The Father of Progressive Radio: Tom Donahue



"He was the first to strike the tribal drum." - Jim Ladd

He was a giant - both in physical stature and in influence on rock radio. One of the leading Top 40 jocks of his era, Tom Donahue is best remembered for something that had nothing to do with talk-overs, million-dollar weekends and all that is associated with hit music radio. For Donahue is one of the originators of the free-form album format, known in its early days as progressive or underground radio.

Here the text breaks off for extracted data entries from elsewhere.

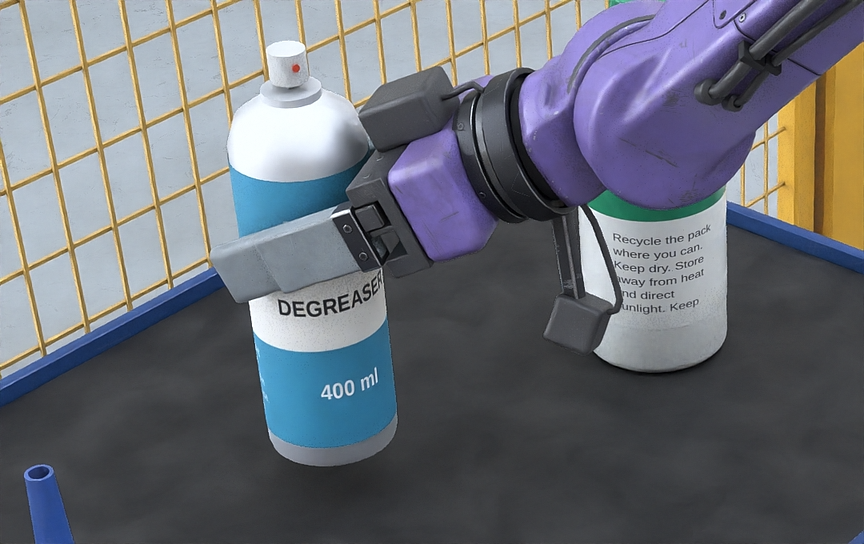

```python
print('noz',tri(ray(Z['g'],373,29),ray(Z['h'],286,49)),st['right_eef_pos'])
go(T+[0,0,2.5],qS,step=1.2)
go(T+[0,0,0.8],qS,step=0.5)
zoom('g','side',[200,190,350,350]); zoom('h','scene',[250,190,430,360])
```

"Big Daddy" began in radio in 1949, when hit music meant Frank Sinatra and Rosemary Clooney. His first station was WTIP Charleston, South Carolina, quickly followed by WINX Rockville, Maryland. By 1951, it was on to the legendary WIBG Philadelphia and his first experience in a major market. While at WIBG, he established himself as a major Top 40 force with the show Danceland.

Tom's stint at "Wibbage" lasted 10 years and he worked alongside such greats as Joe Niagara and Bill Wright, Sr. In 1961, Donahue left WIBG for KYA San Francisco, where he spent four years doing his Top 40 bit on the west coast. In 1965, he left radio to go into the record business and among other things, produced the Beatles last scheduled public conference in 1966 at Candlestick Park.

As legend has it, Tom, his soon-to-be second wife Rachael and a friend were relaxing in their San Francisco apartment in early 1967, listening to the Doors' first album. Out of the blue, Tom supposedly wondered aloud why no one was playing this kind of music on the radio. So he went out and did something about it, convincing tiny San Francisco FM station KMPX to play album rock 24 hours a day. Tom's rock radio revolution started at 6 p.m. April 7, 1967.

That night, Donahue did something few had attempted. He played music in sets, sometimes tied together by a theme. There was no talking over the records, nor between the songs. At the end of each set, Tom would talk about the music in a relaxed, conversational manner, sometimes mixing in political discussion or perhaps issues concerning the community. The music played was not "hits", but previously-overlooked album cuts which would have never seen the light of Top 40 radio (or any other format for that matter). For the first time, rock music was being treated as an art form. And forget about a format - it was free-for-all and the beginnings of "progressive radio."

After establishing his album rock format at KMPX, Tom brought this brand of radio to KPPC Los Angeles. The idea soon spread to other markets. Soon, "progressive radio" was one of the hottest formats, and most markets could boast at least one AOR station, usually drawing good ratings.

From 1968 to 1972, Donahue was on-air at KSAN San Francisco and he also appeared on KMET Los Angeles. Big Daddy's life ended much too soon, on April 28, 1975, when the 350-pound radio pioneer suffered a fatal heart attack. He was 48.

Donahue was named to the Rock 'N' Roll Hall of Fame in 1996.